App making

Your kid wants to make an app. Start with one useful thing.

A simple guide to helping a child make a first app with blocks, an AI app builder, or basic web code.

CodeDreams Updated July 13, 2026 4 min read

Do not start with a course or a programming language. Start with what the app is meant to do.

An app for the whole school is too much for a first project. A lunch picker for one friend is manageable. It can work with one screen and one button. That is enough to learn from.

Make the idea smaller

Ask your child to finish this sentence: "This app helps someone do one thing."

It might help Dad choose dinner by spinning a wheel. It might help a friend practice capitals with ten questions. It might help the child remember three pet-care jobs. If the idea needs several screens and a long explanation, cut it down again.

There are three simple ways to build it

Blocks are good for a child who wants to see every rule. An AI builder is good for a child who wants to describe an idea and test it quickly. HTML, CSS, and JavaScript are good for an older child who wants to understand the code itself.

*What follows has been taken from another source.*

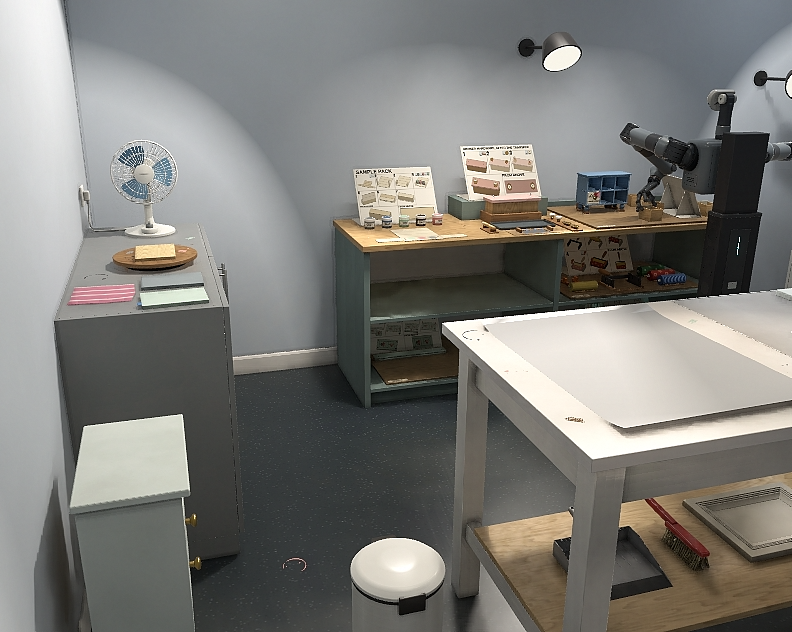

None of these is the correct path for every child. Use the one that gets this project moving without hiding the parts your child wants to learn.

Building with blocks

Scratch works well for games, animations, and interactive stories. MIT App Inventor is closer to a phone app. Children place buttons, text, and images on a screen, then join blocks to make them work.

Both tools show the logic clearly. They also take time to learn. That is fine when the child likes building the rules one piece at a time.

Building with AI

An AI app builder can make a first web app from a short description. The child then tries it, points out what is wrong, and asks for one change at a time. The work is still in the choices and the testing. Our guide to vibe coding for kids explains what children learn this way and what the AI can hide.

Many AI coding tools were made for adults. Read the age and account rules before signing up. Replit's current terms say that children under 13 need written parental consent, and a parent is responsible for a minor's activity. Lovable sets its minimum at 18 or the local age of majority, with parent or guardian permission required for younger users. These rules can change, so check the current terms.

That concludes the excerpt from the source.